You have a phrase called “Golden Age.” We do not want to be depicted the way were were, when we were first discovered in our homeland in North America. We do not want museums to continue to present us as something from the past. We believe we are very, very much here now, and we are going be very important in the future. —George Erasmus, Chief, Assembly First Nations 1992.
While visiting the Royal Ontario Museum (ROM) this past August I stumbled upon a very interesting museum intervention. It re-curated a static and timeless museum “life group” of native life installed in 1917 with an innovative response that asserted historical change and contemporary relevance.
The updated diorama took the original mannequins created and installed at the ROM under the direction of the Smithsonian Institution and updated them. It removed the corn grinding, basket making, and other “traditional” domestic activities and replaced them with new objects and associated behaviors. Now the native woman shoots with her Sony camera while another person nearby listens to his iPod. Crouching below them, a man with a contemporary sweatshirt reaches for a rechargeable power drill to work on a project.
By retaining the original frame, glass and some of the clothing, the updated exhibit maintains a dialogue between the past history of the original 1917 life group—its related (outdated) stereotypes about native peoples and their behaviors—and the lives of contemporary native peoples.
Displays like the original one were foundational in representing static and unchanging stereotypes of native peoples as in and of the past. Removing it entirely would not erase those stereotypes. The thoughtful way that the curators of this display chose to “representationally hack” the original rather than simply remove it as “out of date” directly challenges those original stereotypes.

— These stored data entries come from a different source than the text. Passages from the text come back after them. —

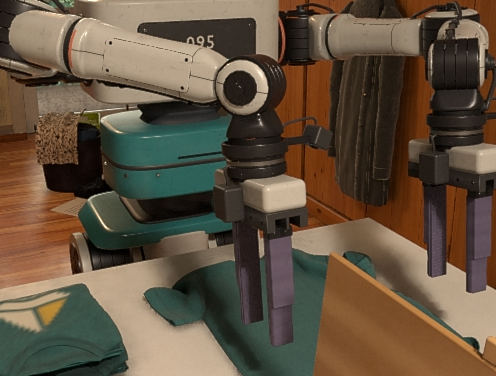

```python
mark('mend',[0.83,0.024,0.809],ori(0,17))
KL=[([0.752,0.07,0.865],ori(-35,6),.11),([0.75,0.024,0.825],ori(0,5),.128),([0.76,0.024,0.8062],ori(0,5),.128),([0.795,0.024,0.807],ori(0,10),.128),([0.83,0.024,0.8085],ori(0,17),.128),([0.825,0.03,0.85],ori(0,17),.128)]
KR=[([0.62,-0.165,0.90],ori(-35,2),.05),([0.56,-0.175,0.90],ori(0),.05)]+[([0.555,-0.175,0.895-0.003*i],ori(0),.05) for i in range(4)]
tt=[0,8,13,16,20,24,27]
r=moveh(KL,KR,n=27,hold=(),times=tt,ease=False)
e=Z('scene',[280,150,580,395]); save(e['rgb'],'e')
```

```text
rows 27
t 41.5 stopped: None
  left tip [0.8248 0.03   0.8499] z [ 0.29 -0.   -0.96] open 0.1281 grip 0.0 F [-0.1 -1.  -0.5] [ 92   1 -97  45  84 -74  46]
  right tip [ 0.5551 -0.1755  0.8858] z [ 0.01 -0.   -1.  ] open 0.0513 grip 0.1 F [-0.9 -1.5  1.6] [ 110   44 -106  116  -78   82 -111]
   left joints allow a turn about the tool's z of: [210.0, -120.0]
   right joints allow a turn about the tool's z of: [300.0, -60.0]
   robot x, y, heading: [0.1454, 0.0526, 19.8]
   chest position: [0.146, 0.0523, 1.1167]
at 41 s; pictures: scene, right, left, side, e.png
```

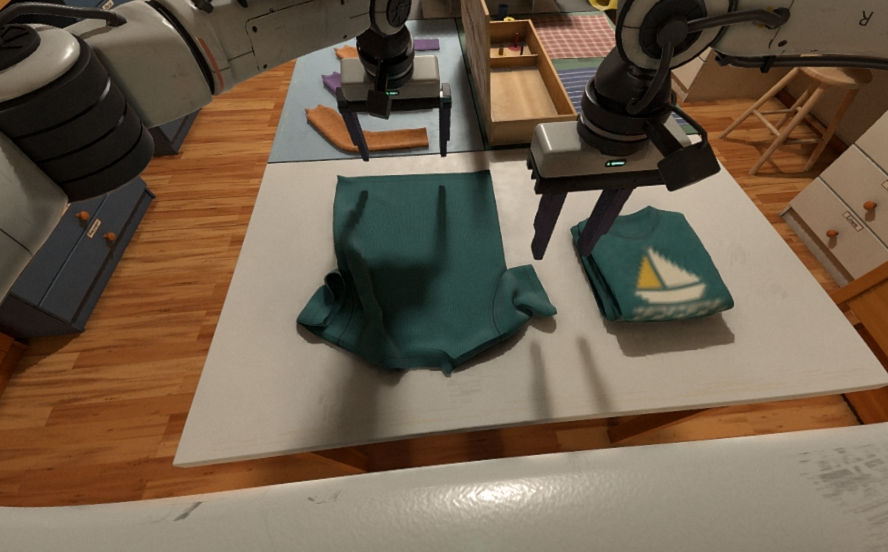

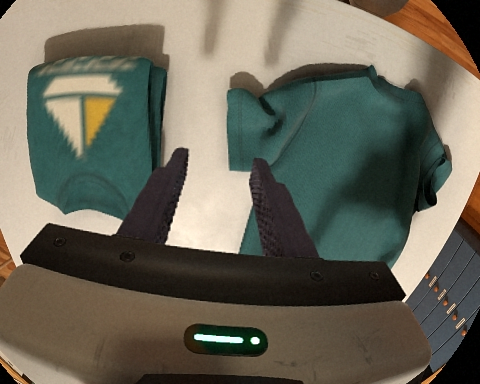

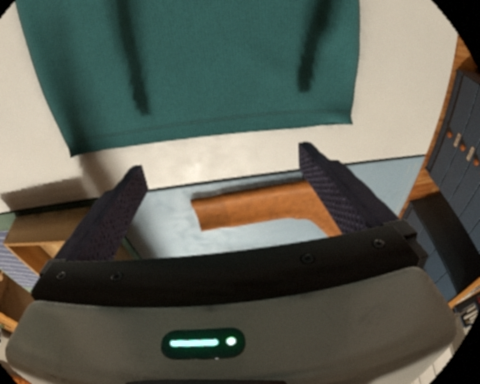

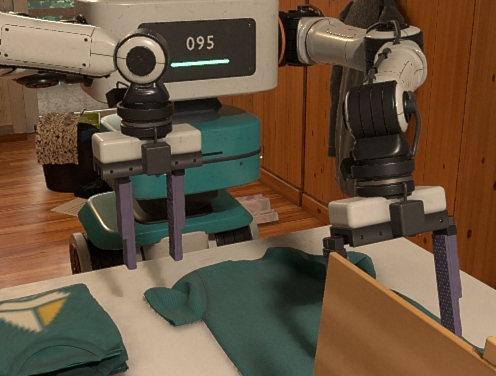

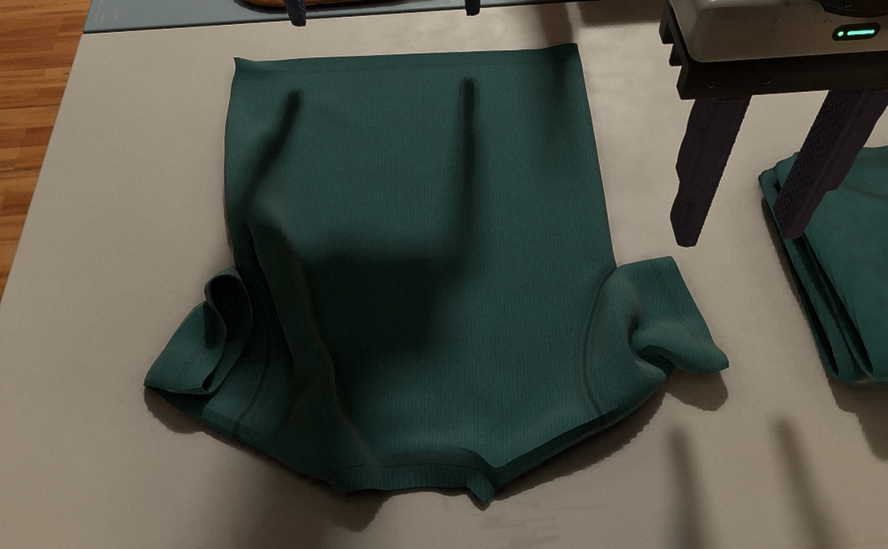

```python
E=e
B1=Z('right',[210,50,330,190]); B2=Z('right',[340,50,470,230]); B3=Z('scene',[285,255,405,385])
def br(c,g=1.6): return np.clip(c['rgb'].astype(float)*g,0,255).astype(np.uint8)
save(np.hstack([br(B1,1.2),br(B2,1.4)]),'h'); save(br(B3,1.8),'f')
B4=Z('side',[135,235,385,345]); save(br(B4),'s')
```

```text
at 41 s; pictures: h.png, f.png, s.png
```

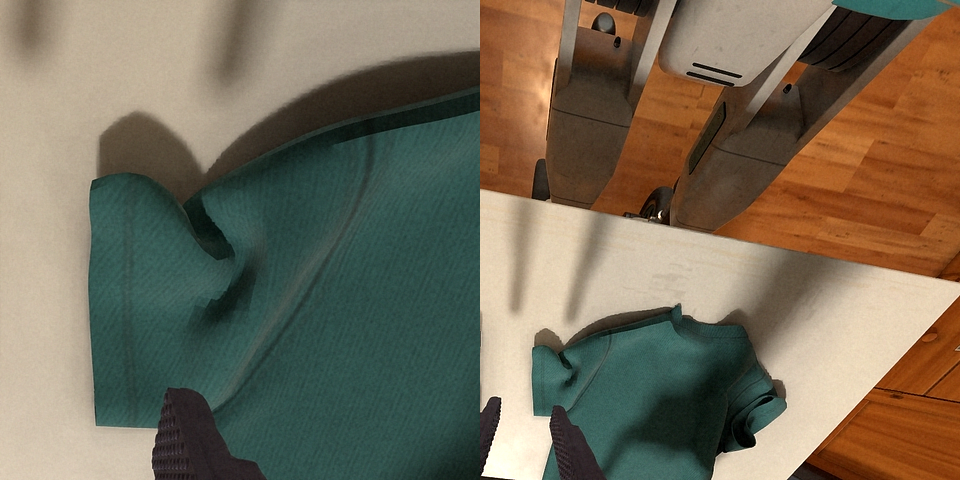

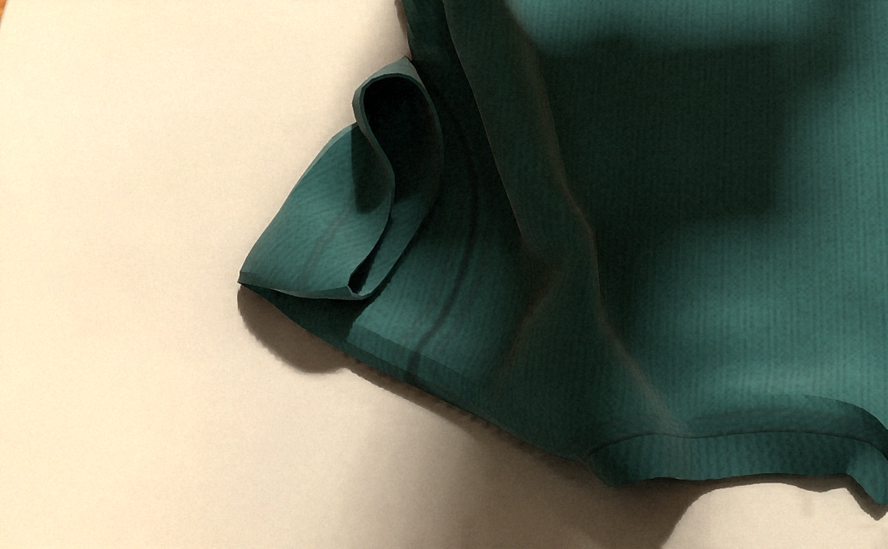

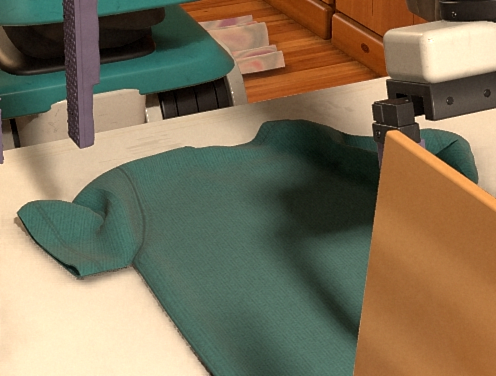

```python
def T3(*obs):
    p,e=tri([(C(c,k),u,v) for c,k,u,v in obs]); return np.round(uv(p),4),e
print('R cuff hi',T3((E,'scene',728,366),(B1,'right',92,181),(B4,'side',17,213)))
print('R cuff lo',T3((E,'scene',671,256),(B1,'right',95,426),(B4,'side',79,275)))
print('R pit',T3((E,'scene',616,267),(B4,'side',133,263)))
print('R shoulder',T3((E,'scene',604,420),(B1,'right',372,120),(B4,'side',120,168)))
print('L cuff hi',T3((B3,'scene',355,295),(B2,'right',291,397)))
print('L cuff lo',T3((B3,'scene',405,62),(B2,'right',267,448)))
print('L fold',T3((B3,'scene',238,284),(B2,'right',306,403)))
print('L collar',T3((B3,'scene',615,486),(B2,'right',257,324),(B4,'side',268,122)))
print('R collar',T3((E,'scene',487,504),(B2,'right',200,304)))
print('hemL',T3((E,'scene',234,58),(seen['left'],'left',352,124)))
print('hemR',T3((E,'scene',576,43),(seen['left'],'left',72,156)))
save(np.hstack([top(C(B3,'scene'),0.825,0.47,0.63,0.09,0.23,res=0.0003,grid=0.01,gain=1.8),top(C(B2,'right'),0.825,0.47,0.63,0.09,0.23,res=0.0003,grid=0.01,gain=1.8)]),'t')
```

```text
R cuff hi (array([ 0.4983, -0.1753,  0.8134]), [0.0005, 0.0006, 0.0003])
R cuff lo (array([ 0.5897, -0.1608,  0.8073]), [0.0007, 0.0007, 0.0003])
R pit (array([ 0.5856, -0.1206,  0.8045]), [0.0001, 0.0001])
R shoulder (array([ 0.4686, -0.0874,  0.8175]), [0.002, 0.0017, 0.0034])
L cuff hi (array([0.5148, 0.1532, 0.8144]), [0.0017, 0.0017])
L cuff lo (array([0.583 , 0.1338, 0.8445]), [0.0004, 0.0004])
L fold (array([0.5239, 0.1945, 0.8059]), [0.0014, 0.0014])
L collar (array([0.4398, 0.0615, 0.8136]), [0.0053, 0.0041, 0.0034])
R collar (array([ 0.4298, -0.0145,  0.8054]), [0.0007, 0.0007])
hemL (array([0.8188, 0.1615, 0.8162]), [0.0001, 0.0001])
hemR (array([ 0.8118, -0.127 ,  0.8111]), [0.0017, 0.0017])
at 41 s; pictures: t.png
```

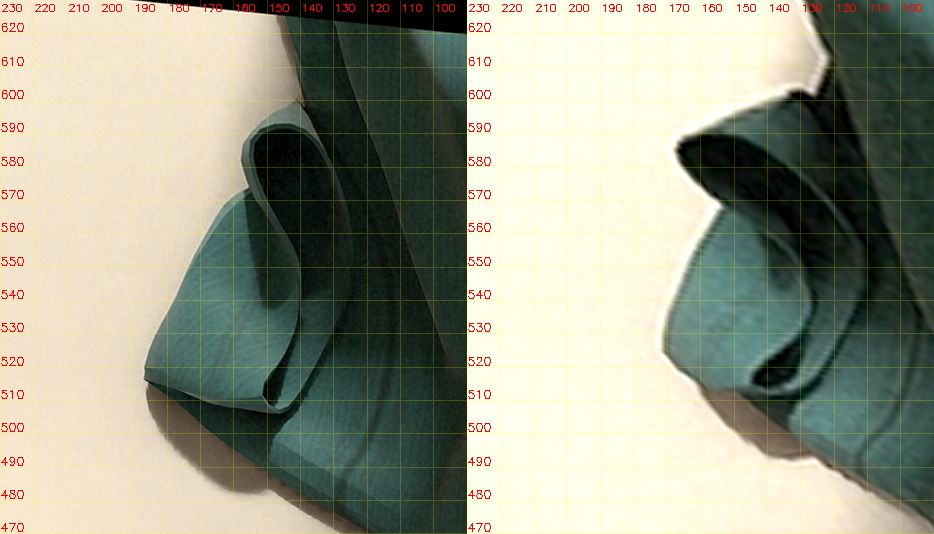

I have posted some other images from that visit to the ROM on my Flickr page.
LIVING CULTURES
CHANGE AND TRADITION IN INDIGENOUS CULTURES
Contrary to popular stereotypes, indigenous cultures are not relics of the past. They have been influenced by over five centuries of contact with European cultures, but they have also retained core values, beliefs and practices. The challenge for museums is to represent the ongoing interplay of tradition and change that is very much a part of living cultures.